Entre dezenas de lojas de roupas no Brás, região central da cidade, um toldo vermelho chama atenção. É o restaurante Ogarett, aberto há dois meses pelo refugiado sírio Eyad Abuharb, de 25 anos. Ele veio para o Brasil porque “na Síria não tem mais vida”. Deixou pai, mãe e três irmãos. Está preocupado com a família e quer que eles venham para o Brasil, mas, questionado se gostaria que eles fossem para a Europa, responde: “Para eles morrerem no mar?”
Na Síria, Eyad já trabalhava como chef de cozinha. Segundo ele, isso o ajudou a arrumar emprego aqui quando chegou, há um ano e sete meses. O restaurante já tem planos de expansão, e irá ocupar uma esquina inteira no Brás. Não fecha nenhum dia da semana.

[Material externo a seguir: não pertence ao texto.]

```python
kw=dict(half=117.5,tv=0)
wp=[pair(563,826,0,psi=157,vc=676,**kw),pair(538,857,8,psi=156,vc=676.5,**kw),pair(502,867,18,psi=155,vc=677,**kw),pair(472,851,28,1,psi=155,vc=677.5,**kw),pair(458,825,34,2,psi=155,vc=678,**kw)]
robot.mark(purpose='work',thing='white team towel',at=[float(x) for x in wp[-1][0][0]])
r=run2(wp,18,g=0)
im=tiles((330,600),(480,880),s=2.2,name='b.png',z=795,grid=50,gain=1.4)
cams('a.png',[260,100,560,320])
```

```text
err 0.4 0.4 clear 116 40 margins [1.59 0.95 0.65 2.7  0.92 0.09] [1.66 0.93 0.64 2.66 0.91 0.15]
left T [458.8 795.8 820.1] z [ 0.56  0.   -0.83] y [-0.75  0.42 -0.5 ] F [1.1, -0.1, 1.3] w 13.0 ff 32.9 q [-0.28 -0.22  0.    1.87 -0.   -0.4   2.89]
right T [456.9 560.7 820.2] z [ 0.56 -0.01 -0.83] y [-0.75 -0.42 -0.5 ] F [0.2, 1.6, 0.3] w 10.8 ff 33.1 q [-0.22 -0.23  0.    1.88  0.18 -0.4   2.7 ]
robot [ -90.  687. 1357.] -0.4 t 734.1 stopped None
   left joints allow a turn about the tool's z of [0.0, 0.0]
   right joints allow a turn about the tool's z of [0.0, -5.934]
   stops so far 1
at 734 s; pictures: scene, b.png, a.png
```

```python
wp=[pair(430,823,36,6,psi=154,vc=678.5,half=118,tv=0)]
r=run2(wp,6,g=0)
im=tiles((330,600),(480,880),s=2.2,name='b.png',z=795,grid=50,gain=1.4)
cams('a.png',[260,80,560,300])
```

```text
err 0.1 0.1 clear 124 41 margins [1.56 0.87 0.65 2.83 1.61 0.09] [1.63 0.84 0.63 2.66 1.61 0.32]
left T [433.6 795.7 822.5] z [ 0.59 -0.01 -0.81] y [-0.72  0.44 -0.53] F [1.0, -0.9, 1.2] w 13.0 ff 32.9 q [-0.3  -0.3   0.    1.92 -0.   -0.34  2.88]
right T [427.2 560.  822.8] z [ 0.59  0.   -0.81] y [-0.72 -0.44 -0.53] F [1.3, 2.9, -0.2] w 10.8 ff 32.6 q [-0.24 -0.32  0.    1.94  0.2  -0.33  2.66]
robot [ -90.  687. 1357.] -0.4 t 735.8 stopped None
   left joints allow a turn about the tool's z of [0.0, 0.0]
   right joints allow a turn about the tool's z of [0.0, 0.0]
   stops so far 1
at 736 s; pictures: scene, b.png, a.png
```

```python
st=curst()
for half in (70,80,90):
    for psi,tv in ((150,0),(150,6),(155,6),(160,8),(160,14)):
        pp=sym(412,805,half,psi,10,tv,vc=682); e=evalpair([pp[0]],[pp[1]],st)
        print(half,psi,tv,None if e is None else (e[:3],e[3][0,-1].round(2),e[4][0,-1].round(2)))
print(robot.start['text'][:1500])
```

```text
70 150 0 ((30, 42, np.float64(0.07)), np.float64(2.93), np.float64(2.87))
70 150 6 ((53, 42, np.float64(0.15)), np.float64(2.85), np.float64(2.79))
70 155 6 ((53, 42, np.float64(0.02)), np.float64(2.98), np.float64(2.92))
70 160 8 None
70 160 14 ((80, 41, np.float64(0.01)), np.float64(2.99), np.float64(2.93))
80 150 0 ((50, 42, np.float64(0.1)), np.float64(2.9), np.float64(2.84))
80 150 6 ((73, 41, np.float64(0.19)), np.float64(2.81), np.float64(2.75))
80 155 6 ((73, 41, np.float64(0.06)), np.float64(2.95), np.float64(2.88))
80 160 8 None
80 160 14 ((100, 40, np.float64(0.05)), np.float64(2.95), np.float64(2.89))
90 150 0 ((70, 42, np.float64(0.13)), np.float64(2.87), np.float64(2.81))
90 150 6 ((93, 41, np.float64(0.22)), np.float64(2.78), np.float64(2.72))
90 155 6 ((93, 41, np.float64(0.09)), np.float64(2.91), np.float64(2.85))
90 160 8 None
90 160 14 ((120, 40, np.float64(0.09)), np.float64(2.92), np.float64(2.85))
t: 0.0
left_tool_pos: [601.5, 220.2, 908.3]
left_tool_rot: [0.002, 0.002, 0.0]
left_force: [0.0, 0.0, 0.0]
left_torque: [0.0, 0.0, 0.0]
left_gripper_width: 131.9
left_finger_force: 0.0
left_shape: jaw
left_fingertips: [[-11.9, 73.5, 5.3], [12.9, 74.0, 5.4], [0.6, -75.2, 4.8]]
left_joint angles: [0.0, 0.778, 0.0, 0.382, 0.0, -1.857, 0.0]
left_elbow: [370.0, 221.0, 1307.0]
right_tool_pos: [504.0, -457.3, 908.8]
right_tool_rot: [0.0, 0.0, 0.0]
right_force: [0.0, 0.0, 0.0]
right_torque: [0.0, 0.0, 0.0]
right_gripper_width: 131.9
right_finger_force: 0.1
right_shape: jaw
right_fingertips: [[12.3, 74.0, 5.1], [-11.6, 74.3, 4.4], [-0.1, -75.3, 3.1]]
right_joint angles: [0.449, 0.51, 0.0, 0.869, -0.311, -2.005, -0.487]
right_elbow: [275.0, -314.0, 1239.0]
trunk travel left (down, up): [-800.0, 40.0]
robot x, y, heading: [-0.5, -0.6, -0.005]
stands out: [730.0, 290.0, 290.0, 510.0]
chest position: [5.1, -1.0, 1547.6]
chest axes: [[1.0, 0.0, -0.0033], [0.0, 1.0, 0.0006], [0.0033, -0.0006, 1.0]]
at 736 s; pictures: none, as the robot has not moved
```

O carro-chefe é o shawarma, sanduíche típico feito de pão sírio, pasta de alho, picles, batata frita (dentro do shawarma mesmo) e frango. Os clientes também poderão encontrar o famoso kafta e o sujek, um sanduíche de carne picante.
Serviço:
Ogarett
Endereço: Rua Doutor Ornelas, 150, Brás
No Brasil desde dezembro de 2013, o engenheiro Talal Al Tinawi e sua família fazem salgados, pratos e sobremesas por encomenda em seu apartamento no Brás. Por enquanto os clientes precisam buscar a comida lá, mas a ideia é expandir: ele criou uma campanha de financiamento coletivo para tentar financiar um restaurante.
As recompensas para quem contribuir vêm em forma de refeições no futuro negócio. A meta, afixada em R$ 60 mil, foi atingida na tarde desta segunda-feira (21), último dia da campanha.
Expansivo, Talal tem vários amigos brasileiros. Ele, a mulher, Ghazal, e o filho adolescente, Riad, fazem a comida. Yara, a filha do meio, ajuda a cuidar da caçula – Sara, de sete meses, que já nasceu no Brasil.
Mãe de quatro crianças, Muna Darweesh, de 35 anos, faz por encomenda pratos salgados e doces do seu país de origem. A clientela é metade de conterrâneos, metade de brasileiros, e o cardápio é vasto: falafel, coalhada, homus, esfihas, chawarmas, quibes e baba ganoush são alguns exemplos.
Os clientes buscam as encomendas em sua casa ou ela combina de entregá-las em estações de metrô. Às sextas, das 11h às 15h, Muna vende doces em frente à Mesquita Brasil, na Avenida do Estado.
Formada em Literatura Inglesa, ela conta que cozinhava apenas para a família na Síria. Sem conseguir outro emprego em São Paulo, decidiu vender os pratos. O marido, que era engenheiro marítimo no país de origem, não trabalha aqui. O casal tem uma menina de 7 anos, dois garotos gêmeos de 4 e um bebê de 2 anos.